This 2nd Week of October 2022 Thoughts

Fed Fund Watch: the 10-Year Note was 3.7% last week and is 3.90% this week. We will be busy, during this ugly down time investing, and buying dividends. Cash in the bank.

The biggest news of the year is still StoneCastle for FICA. I’ve had several clients reach out to open an account. I’ve just opened my own account, and setting up the transfer request, so it will be smooth when we work on your FICA.

Recession watch: Summer 2023 or has it already started?


Solve for the next logical step…for the next thing. We won’t be sitting on our hands as we wait for the market to bottom…we will be setting up next year’s income. And the following year’s returns.


I hope you don’t get tired of my interest rate charts but looking at how high rates are today just makes me so happy. The red box and the red arrow show the last time rates were at this level: 2002! Let that sink in…and how much lost income you have had for almost 2 decades. I’ve shared the many reasons why this has happened so I won’t go over it again, but the short story is that when you go from 0% to 4% in less than 6 months, there are huge growing pains. What we are going through had to happen to get us back on track. And that is OK.


The black line is the 10 Year Bond, and the orange “stair-steps” are the Fed Fund increases / decreases.
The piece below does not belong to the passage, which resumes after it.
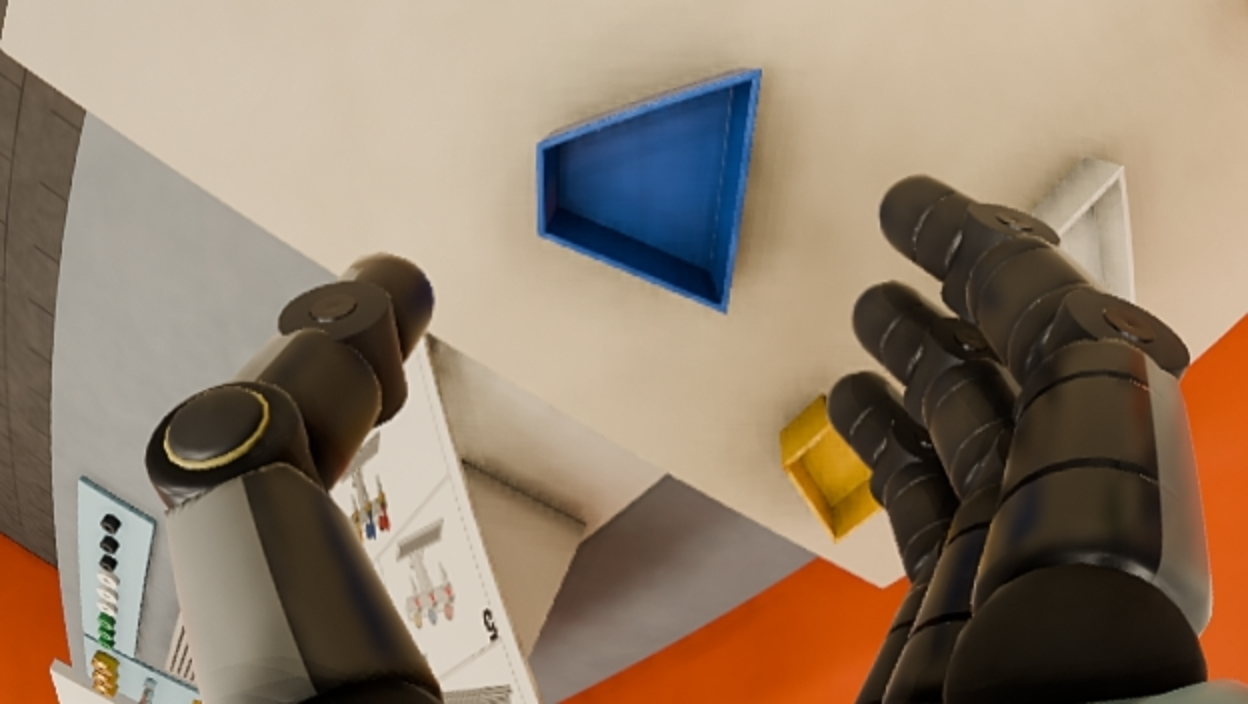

Look at 2007…when we were heading into the worst recession since 1930 and interest were cut to 0%. Except for that brief time in 2017…rates have been 0% all this time. Nada. Your low-risk money just sat there, earning almost nothing. I think back to all the conversations we had about why you had so much cash…and you now see…cash was the place to be.
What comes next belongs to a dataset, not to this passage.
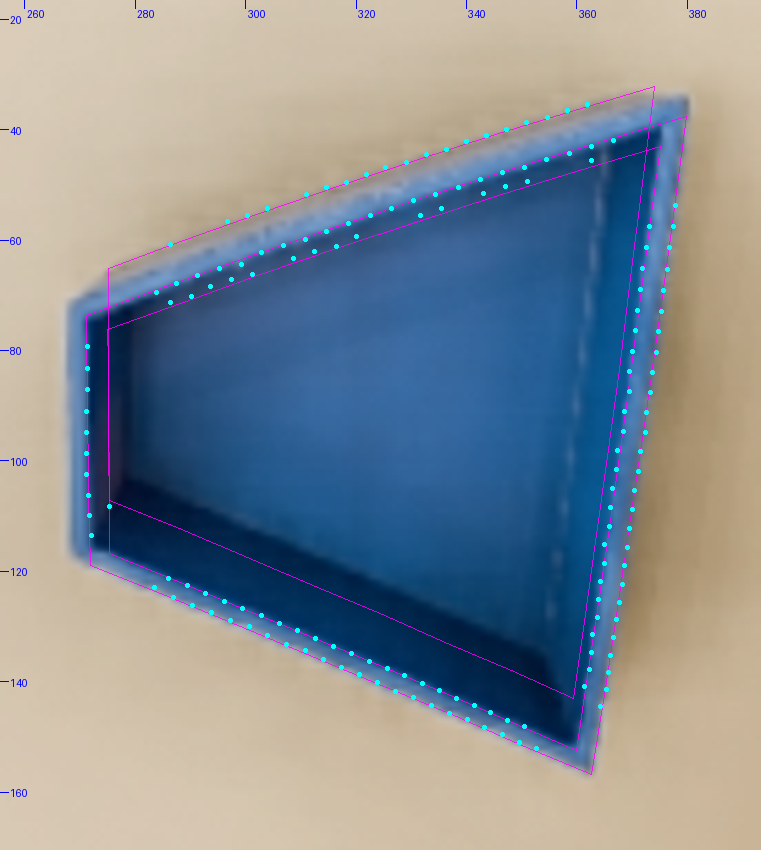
Over the coming months we’ll be adding to your bonds to capitalize on the low prices and the higher yields, but with today’s inflation numbers coming in so high…we won’t add a lot to your stocks. See the Ethos Impact Preference reports for the Skye Stock Capsule Portfolio….what we will eventually invest in.


This week Exxon Mobile signed its first commercial deal to store carbon dioxide emissions underground through a process called carbon capture and sequestration. Partnering with fertilizer company CF Industries and pipeline operator EnLink Midstream, they will capture, transport, and store 2 million tons of carbon emissions per year. Exxon says the project will remove as much carbon from the air as replacing 700,000 gasoline-powered vehicles with electric ones.



Carbon capture and storage got a big boost from the energy and tax bill passed by Congress in August, which increased tax credits for the projects by 70%. If it hits its goals, the Exxon project could qualify for up to $170 million in subsidies per year and the new law is likely to expand the industry significantly. Carbon capture has been around for years and critics say that the projects rarely reach their goals and waste taxpayer money that could be spent on more-reliable technologies. Why does this matter to you? 😊 The carbon captured from the CF Industries plant will be piped away from the facility and down into rock formations owned by Exxon that the company says will keep the carbon secure indefinitely. Carbon-capture facilities in operation as of last year captured about 40 million tons of carbon and while this is a start, the International Energy Agency says capacity would need to grow to 1.6 billion by 2030 to reach a net-zero goal by 2050. Excuse me if I grumble a bit…that Exxon has waited so long to do the right thing…until they got more subsidies from the government.


There are starting to be some “green shoots”…signs of spring. Here are two major investors who think the worst global bond rout in decades is creating a buying opportunity. Jeffrey Gundlach, chief investment officer at Doubleline Capital, who says it has been a long time since he has been a bond buyer and while it is a bold call...sooner or later the bottom will be in. Prashant Newnaha, an interest rate strategist at TD Securities in Singapore, also says that his forecast is still for a 4.75-5% Fed Funds target and that it is time to be prepared for the bottom to be in. Why does it matter to you? 😊 This has been a pretty brutal year, so please know I’m not down-playing how unpleasant it has been. It can’t end fast enough for both of us, but know, your 2023 income will make it worth what we have gone through.


Required Disclosures: Always read the fine print! This content reflects the opinions of Julie Skye and is subject to change without notice. This content is for informational and entertainment purposes, and it is not a recommendation regarding the purchase or sale of any security. There is no guarantee that any statements, opinions, or forecasts provided herein will prove to be correct. Past performance may not be indicative of future results. Securities investing involves risk, including the potential for loss of principal. There is no assurance any investment plan or strategy will be successful.

Julie is an Investment Advisor Representative of Sustainable Advisors Alliance, LLC (SAA, LLC): Advisory services are provided by SAA, LLC.

Registration with the SEC does not imply a certain level of skill or training.